The call for papers says:
The Seminar is accepting proposals for papers and presentations on the subject of early transportation networks operating within New England and contiguous portions of New York and Canada before 1890.Each paper should be about twenty to twenty-five minutes long (that’s 10-12 double-spaced pages), to be read aloud to the assembly. To propose a paper, email the Seminar a one-page prospectus that cites sources and a one-page vita as attachments by 1 February 2009. Selected papers will appear in a proceedings volume issued about a year after the conference.
Based on the premise that New England’s everyday economy, much like its culture, depended on regional interconnectivity, this conference attempts to examine the physical, professional, and cultural networks that facilitated and encouraged this movement.
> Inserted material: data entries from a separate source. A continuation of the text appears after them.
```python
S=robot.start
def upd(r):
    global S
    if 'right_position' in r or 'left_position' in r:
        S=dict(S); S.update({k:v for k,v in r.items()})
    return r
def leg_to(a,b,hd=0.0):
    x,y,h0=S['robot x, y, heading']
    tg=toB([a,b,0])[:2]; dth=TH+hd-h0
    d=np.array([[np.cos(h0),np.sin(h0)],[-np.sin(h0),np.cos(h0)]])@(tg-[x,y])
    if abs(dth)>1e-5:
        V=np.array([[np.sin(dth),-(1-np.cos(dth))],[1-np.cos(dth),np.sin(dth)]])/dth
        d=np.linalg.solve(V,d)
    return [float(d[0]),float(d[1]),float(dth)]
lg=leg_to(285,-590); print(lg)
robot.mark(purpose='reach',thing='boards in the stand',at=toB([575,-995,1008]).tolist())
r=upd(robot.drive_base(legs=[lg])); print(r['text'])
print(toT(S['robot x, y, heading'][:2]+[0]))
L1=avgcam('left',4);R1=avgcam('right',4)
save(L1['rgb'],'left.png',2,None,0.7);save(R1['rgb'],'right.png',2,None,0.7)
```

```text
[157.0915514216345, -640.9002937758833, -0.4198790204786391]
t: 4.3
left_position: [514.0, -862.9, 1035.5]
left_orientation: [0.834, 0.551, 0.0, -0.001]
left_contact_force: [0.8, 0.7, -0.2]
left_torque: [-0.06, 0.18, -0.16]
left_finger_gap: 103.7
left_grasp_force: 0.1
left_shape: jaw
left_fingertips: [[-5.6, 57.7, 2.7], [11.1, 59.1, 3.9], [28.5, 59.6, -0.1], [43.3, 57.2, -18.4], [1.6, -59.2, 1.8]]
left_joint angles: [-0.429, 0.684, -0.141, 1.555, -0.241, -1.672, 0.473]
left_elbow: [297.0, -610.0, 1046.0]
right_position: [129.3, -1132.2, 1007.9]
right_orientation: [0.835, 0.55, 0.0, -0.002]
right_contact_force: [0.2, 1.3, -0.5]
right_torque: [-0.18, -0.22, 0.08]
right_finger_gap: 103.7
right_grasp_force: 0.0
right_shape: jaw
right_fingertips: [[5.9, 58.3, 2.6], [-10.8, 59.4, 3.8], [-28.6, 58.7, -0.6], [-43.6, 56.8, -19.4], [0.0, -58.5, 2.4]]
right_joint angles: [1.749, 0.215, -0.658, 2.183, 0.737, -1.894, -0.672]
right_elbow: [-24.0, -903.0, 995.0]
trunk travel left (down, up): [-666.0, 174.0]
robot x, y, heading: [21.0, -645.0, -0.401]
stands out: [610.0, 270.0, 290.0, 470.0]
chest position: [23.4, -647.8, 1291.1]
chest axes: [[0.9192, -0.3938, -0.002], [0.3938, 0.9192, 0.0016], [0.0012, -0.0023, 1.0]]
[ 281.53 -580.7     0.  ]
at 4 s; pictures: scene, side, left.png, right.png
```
Specifically, the conference seeks proposals on river and canal life, on tavern circuits, and on the rise of overland stagecoach routes. The conference also seeks papers on packet boats and coaster trades; the evolution of an inland shipbuilding legacy; the introduction of locks to major rivers; and the growth of commercial turnpikes, steamboats, and early railways.
Planners also look for papers on traditional native ferrying points and fords, on bridge and road builders, as well as on entrepreneurs—such as peddlers, entertainers, civil engineers, coach and carriage makers, and travel diarists—who provided or made use of this connectivity.
The Seminar welcomes proposals from authors, academic and museum scholars working in the public humanities, graduate students, teachers, and the general public. Preference will be given to papers based on primary sources such as account books, diaries, reminiscences, personal and business papers, newspapers and artifacts as well as topographic and toponymic data.
Why the cut-off date of 1890? This conference is focused on inland travel before the automobile.
The picture above shows the stagecoach that Old Sturbridge Village hosted last summer. I got to see it in action. I also got to see it standing still after one of the horses stumbled and fell. A couple who were visiting the museum knew enough about horses to get that animal and its teammate calm enough for it to scramble back to its feet, and then they and the coach went home for the day. A little too much authenticity, I thought.